There's a piece of gallows humor you might hear if you bum around courthouse steps or firing ranges long enough. "If you shoot somebody on your porch," the rusty adage runs, "you'd better drag him inside the house."
And there's some truth rattling around those words. They're a reference to the "castle doctrine," a scrap of jurisprudence that came over on the boat from England and probably dates back to a time when men wanted nothing more than to throw back a few meads by the fire after a long day of evading the plague, without having to worry about the bloodthirsty Viking two doors down.
Updated for the modern homemaker, the castle doctrine means your residence is granted special legal standing — particularly when you have to fling bullets into an intruder. But it doesn't exactly mean a mortgage gives you a license to kill.
The castle doctrine exists in one form or another across the country. In some states, it's the assumed practice: more than half have carved it in stone with actual legislation, and Ohio has been in that group since 2008. But the statute is particularly noteworthy in Buckeye country because it's the spot in the code where shooters have the most latitude in terms of self-defense.
And thanks to recent events, the whole country is talking about self-defense.
In February, Florida teen Trayvon Martin was gunned down by a block-watch commando named George Zimmerman under suspicious circumstances. The gunman later claimed he thought he was jacking an armed and suspiciously hooded assailant; it turned out he shot down a kid in a hoodie packing nothing more than a bag of Skittles. Regardless, the shooting was initially squared thanks to the loose nature of Florida's self-defense laws. Cue the general outrage.
Nationwide, the heat from the Martin shooting has melted most debate down to puddles of bile, serving as a chance for old foes to bitch at each other about whether guns or people kill people. In Ohio, hard-liners on both sides of the Second Amendment actually agree: The current laws create too much gray area, and the day's not far off when we'll have to give the thumbs up or down on looser restrictions.

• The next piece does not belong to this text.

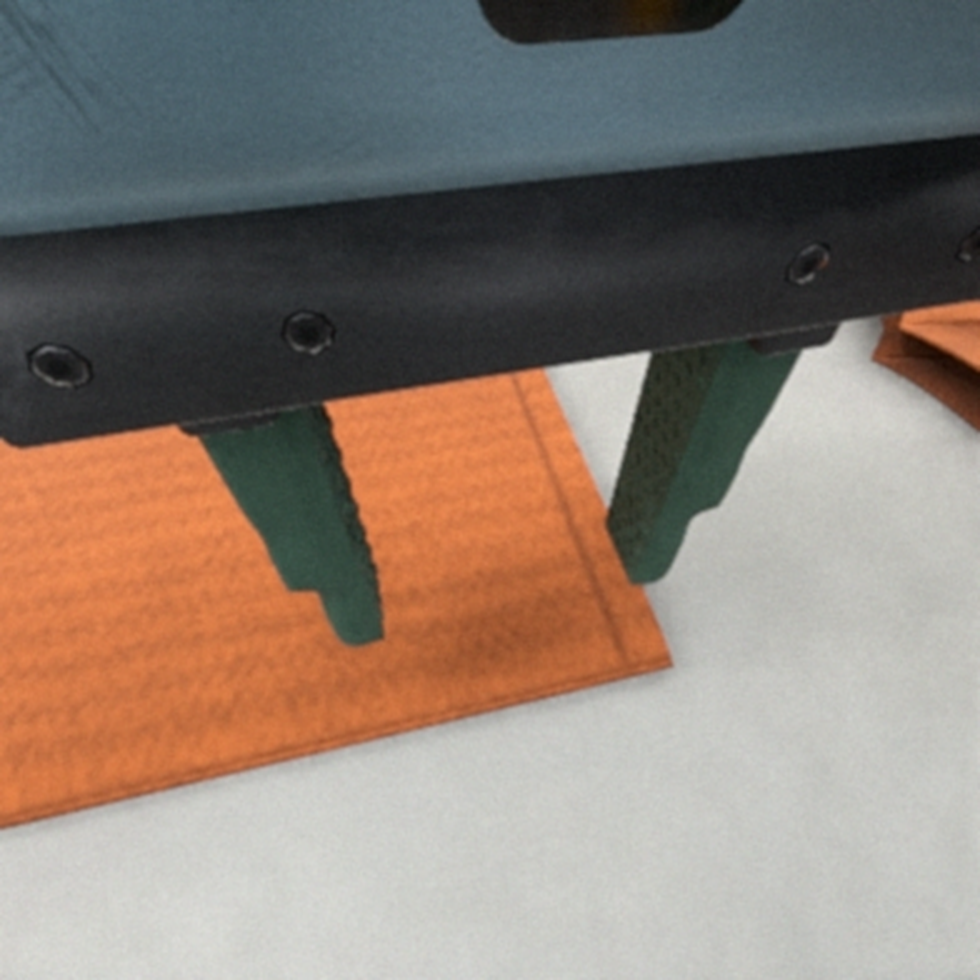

For now, here's what you'll need to know should a hooded assailant approach you with a deadly bag of candy.
KNOW WHEN TO RUN
Outside of your home, the basic checklist for using deadly force in the name of self-defense is pretty much the same from Solon to San Diego.
If you pull the trigger on someone, you're justified to do so if there's a reasonable belief that there was imminent danger of harm — i.e., shit was about to get real. But you don't get to play the self-defense card if you were the instigator of a dust-up that ends in bloodshed. Some states also require "necessity," meaning that nonviolent options weren't possible or were tried without success. But for violent episodes spanning a few seconds, this requirement usually gets little attention in the courtroom.
"If you are being threatened by someone with a gun, you don't have to try to go into mediation," explains Jonathan P. Witmer-Rich, a professor of law at Cleveland State University.
The final justification to drop a prospective assailant is probably the key one: whether or not you had the opportunity to haul your ass out of the area before shooting became the only option. Yes, traditionally, the law has favored flight over fight. The exception is when you're faced with a gun.
But through the common law — that slowly accumulating legal common sense that serves as the courtroom standard — most states acknowledge that, while seemingly a great idea, it's not your job to retreat inside your own home when confronted by danger. Nonetheless, in 2008, the ink dried on new legislation in Ohio that specifically said that.
The timing wasn't random. During the mid-2000s, the National Rifle Association started flexing its muscles in legislatures across the country, pushing for laws that would increase the rights of gun owners. The changes in the Ohio statute were twofold. The new law got rid of the duty to retreat from your house or vehicle when confronted. The second part performed some legal judo. Traditionally, the burden of proof in self-defense rested on whoever pulled the trigger — meaning a shooter had to convince a jury or authorities that the killing was justified. The new law introduced the presumption that if it's Colonel Mustard in his library with the revolver, it's automatically assumed to be self-defense.
The catch is that the prosecution can prove otherwise. Say you blow away a mohawked and tattooed intruder coming through the living-room window at night. According to the law, if you don't say another word after police arrive, they'll assume you drew while gripped in mortal fear. But if your distraught daughter comes downstairs, says the deceased was her harmless, unarmed boyfriend Zeke who gets drunk and crawls through the window every Saturday like clockwork — oh, and Dad never liked the guy to begin with because of the mohawk and tattoos — the cuffs are probably coming out.
That's what separates Ohio's statute from higher-proof castle doctrines elsewhere. If Zeke was going cold on a floor in Florida, you'd be OK, with or without your daughter's intervention. In the Sunshine state, all self-defense inside the home is justified.
"It doesn't matter if the intruder isn't using deadly force, it doesn't matter if the intruder isn't posing any danger to you — you can just shoot them to get them out of your house," Witmer-Rich says. "I think Ohio is pretty middle-of-the-road on this issue."